Gerakan Kurva Landai, Jadi Solusi Penurunan Angka Kasus
Wiku Adisasmito - Ketua Tim Pakar
Percepatan Penanganan COVID-19
|
Sulut24.com Jakarta - Ketua Tim Pakar Percepatan Penanganan COVID-19 Wiku Adisasmito mengatakan bahwa cara untuk mengurangi angka penambahan kasus COVID-19, adalah dengan melakukan “Gerakan Kurva Landai”, yang melibatkan kepedulian semua orang untuk tidak tertular dan menulari virus SARS-Cov_2 atau corona jenis baru.
“Maka kita harus tau dan paham bahwa satu-satunya cara untuk
melandaikan kurva adalah memastikan bahwa kita tidak menularkan (virus) dan
orang lain tidak menularkan kepada kita dengan mengubah perilaku,” ujar Wiku
dalam dialog yang mengambil tema “Gerakan Kurva Landai” di Media Center Gugus
Tugas Percepatan Penanganan COVID-19, Graha Badan Nasional Penanggulangan
Bencana (BNPB), Jakarta, Sabtu (9/5).
Tentunya hal tersebut harus diimbangi dengan perubahan
perilaku dan kesadaran masing-masing untuk melakukan anjuran protokol kesehatan
seperti mencuci tangan dengan sabun dan air yang mengalir, jaga jarak,
menggunakan masker dan menjaga imunitas tubuh.
Wiku optimis apabila seluruh masyarakat melaksanakan
“Gerakan Landai Kurva” maka Indonesia segera terbebas dari penularan virus
corona jenis baru tersebut.
“Kalau kita semua melakukan hal yang sama, maka virus itu
tidak akan mampu menulari antar manusia,” jelas Wiku.
Berbicara mengenai waktu dan siapa yang dapat mengendalikan
kurva tersebut, menurut Wiku adalah semua orang
“Sebenarnya yang bisa melandaikan termasuk kapannya adalah
kita semua. Kita harus bersama-sama bergerak,” tambah Wiku.
Menurut data yang dikumpulkan dalam platfrom data Bersatu
Lawan COVID-19 maka didapatkan gambaran bahwa gejala yang paling umum apabila
seseorang terinfeksi virus adalah adalah batuk, kemudian demam, sakit
tenggorokan, gangguan pernafasan dan letih lesu.
“Batuk ini yang paling tinggi. Kemudian demam,” jelas Wiku.

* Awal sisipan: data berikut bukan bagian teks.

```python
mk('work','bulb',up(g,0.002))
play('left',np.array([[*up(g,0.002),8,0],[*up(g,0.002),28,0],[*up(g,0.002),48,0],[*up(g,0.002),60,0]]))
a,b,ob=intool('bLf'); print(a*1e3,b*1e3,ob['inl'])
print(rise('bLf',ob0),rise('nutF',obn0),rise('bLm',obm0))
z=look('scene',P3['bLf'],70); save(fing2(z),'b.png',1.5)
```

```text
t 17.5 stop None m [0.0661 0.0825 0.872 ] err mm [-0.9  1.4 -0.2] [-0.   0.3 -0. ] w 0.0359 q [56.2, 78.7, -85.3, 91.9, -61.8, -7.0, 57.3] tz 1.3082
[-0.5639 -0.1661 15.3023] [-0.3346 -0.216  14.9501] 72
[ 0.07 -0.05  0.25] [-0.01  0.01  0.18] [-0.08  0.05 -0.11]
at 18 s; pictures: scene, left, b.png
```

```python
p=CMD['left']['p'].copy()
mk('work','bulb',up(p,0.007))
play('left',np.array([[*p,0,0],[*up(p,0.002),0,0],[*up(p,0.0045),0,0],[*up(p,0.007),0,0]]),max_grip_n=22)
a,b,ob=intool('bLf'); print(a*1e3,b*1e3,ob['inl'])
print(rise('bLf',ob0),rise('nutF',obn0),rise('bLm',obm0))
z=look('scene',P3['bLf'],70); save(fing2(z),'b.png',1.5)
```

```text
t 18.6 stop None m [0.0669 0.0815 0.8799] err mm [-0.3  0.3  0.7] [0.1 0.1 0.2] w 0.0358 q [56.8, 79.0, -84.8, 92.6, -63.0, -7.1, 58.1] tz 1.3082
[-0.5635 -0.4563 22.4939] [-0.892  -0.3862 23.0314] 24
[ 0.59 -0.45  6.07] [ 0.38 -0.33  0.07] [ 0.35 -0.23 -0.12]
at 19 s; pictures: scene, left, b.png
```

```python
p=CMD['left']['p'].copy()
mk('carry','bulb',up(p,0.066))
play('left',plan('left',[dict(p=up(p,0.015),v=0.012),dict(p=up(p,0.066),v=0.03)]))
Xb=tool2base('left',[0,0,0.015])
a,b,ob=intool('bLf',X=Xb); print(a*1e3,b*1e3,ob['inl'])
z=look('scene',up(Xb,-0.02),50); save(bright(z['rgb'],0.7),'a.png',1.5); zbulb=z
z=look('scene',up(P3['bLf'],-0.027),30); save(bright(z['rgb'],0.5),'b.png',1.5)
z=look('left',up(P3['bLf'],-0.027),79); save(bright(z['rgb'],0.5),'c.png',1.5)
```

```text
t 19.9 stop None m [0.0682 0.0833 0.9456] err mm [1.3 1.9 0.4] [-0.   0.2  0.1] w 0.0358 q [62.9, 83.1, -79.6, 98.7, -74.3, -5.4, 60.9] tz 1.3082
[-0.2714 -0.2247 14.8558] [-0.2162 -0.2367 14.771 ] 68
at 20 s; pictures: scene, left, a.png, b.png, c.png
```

Selain itu gambaran lainnya adalah faktor usia. Data yang
selama ini diperoleh bahwa ternyata usia rentan adalah di atas 45 tahun.
Kasus-kasus yang meninggal ada dalam parameter usia tersebut dengan prosentase
hingga 85 persen, dan yang paling banyak di di atas 60 tahun.
Kemudian ada pula faktor komobiditas atau penyakit penyerta
yang kemudian membuat seseorang mudah tertular dan memperparah keadaan adalah
hipertensi, diabetes melitus, jantung, paru-obstruktif kronis. Sehingga dalam
hal ini setiap orang harus berperan aktif untuk menjaga diri dan melindungi
mereka yang memilki riwayat penyakit penyerta.
“Harus betul-betul berhati-hati. Anggota masyarakat lainnya
harus turut melindugi bagi mereka yang memiliki penyakit penyerta,” imbau Wiku.
Berdasarkan catatan sekitar 60 persen yang positif adalah
berjenis kelamin laki-laki dan sisanya adalah perempuan. Laki-laki menjadi
kelompok paling rentan karena mobilitas tinggi daripada perempuan.